In my life, it often comes down to grapefruit.
I’ve always been a grapefruit fan. It probably started with the size: when it comes to portions, I say bigger is better. So, if I were going to “grab a piece of fruit” per my mother’s snacking suggestion, it might as well be as close to the size of my head as possible. I never had to be coaxed to try grapefruit. I instinctively loved that razor’s edge of sweet and sour, the floral notes, the blushing pink color. I’m not a soda drinker by nature, but I cannot pass up a Fresca when offered.
Cooking dinner shouldn't be complicated
When my husband and I first connected we found out that we both had the same favorite word in French, pamplemousse, aka grapefruit. When we bought our house, we lovingly named it Chateau de Pamplemousse, and if you come to stay with us, you will find a small jar of grapefruit-flavored gummy bears in your room. We drink the pamplemousse flavor of LaCroix exclusively. My license plate is PMPLMUS.
It was therefore a natural thing, that when I came across a cocktail that started with grapefruit gin, I was all in. Just one problem. I did not possess any grapefruit gin. But a quick search online led me to a recipe for a grapefruit-infused gin, which was essentially a bottle of gin poured over the peels of a large grapefruit and steeped for 5-7 days. Now a couple of things immediately occurred to me. First, even the most careful removal of strips of citrus peel will still expose some pith, which is unpleasantly bitter, and I was thinking that it would only be intensified after a week-long hang. Also, I am super lazy, so the whole peeling and straining thing just sounded like more mess than this particular project warranted. Enter my foolproof lazy infused gin.

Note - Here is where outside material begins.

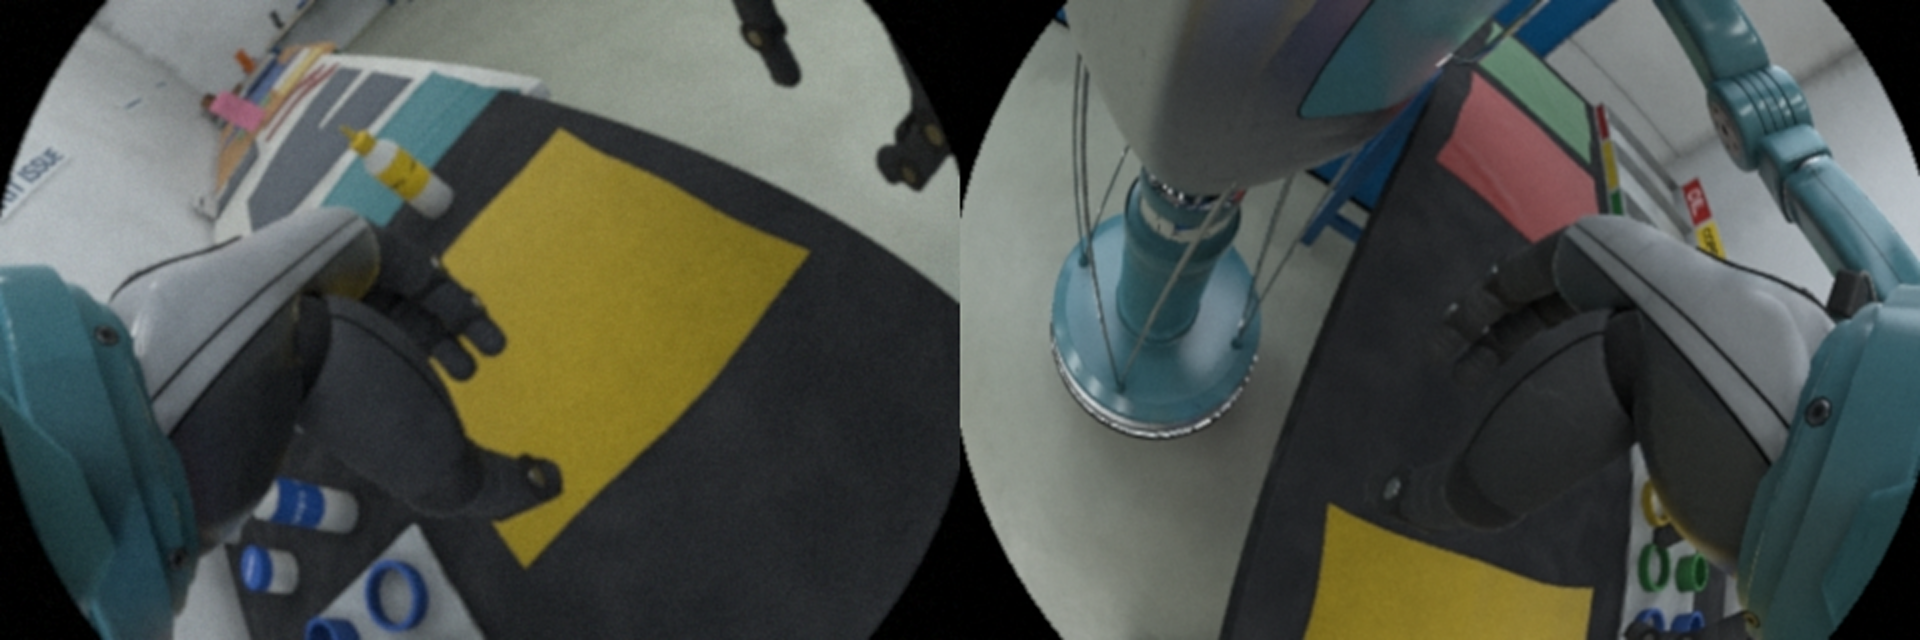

How to Make Lazy Infused Grapefruit Gin
- Take an organic grapefruit and put it in the bottom of a pitcher.
- Pour a bottle of gin over it.
- Cover it with some plastic wrap and let it relax in a dark corner of my kitchen for a week.

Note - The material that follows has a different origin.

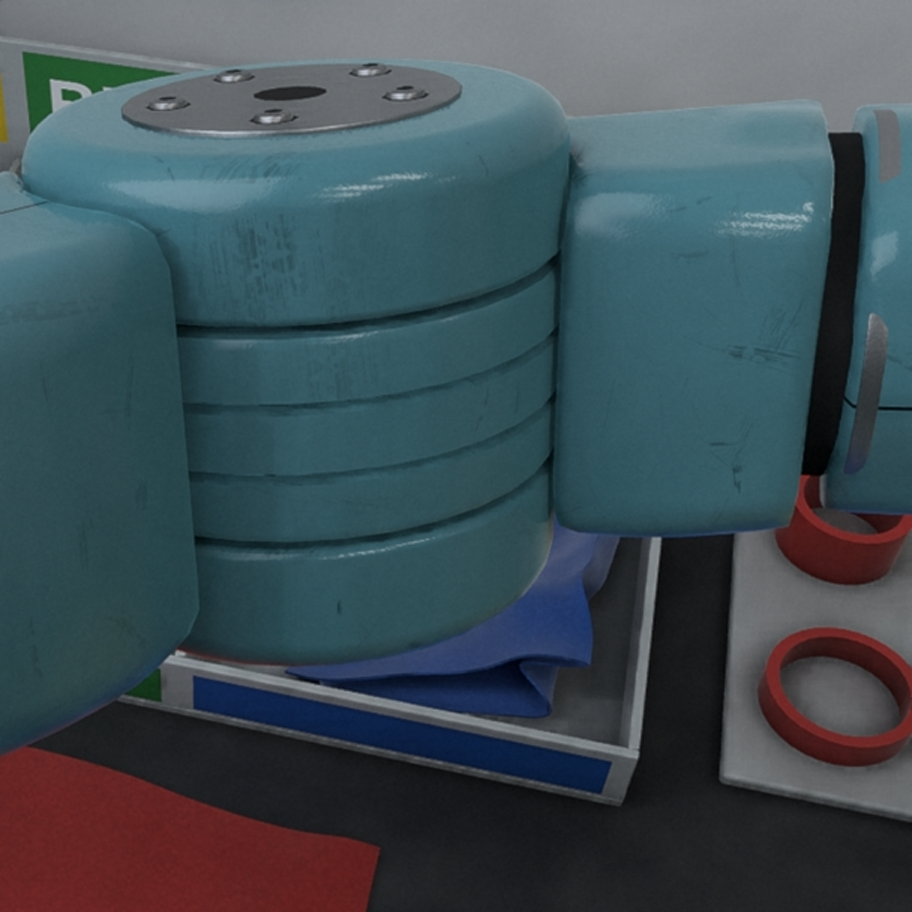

- When the week was up, I used tongs to carefully remove the whole fruit, and poured the now fragrant tipple back into its bottle.
No muss, no fuss, just grapefruit gin.
What Else Can Be Infused?
This started me down a path of infusing spirits that threatened to overwhelm the bar cabinet. The gift of a Buddha’s hand citron? Gin. A perfect pint of kumquats? Vodka. Blood oranges? Bourbon. Tiny key limes? Rum. It is as easy as making sun tea, and the results are clean and delicious, with no artificial aftertastes like some of the flavored spirits on the market. Don’t love citrus? Peel a whole hand of ginger and toss it in there. Whole spices. A vanilla pod. Once you start, your cocktail game will go fully next level. And they make lovely gifts for friends, strain into a pretty bottle with a custom label, and you will find yourself the most popular guest on the block.
If your fruit is large, like a grapefruit, you’ll only need one per 750ml bottle. If smaller, like limes, two or three will do. Eyeball it, and start tasting at four or five days to get the intensity you want. Don’t steep longer than a week, by that point you’ll start to penetrate into the fruit and get that bitter pith taste. (And no, the fruit is not edible when the week is up. Despite your instincts, just toss it.)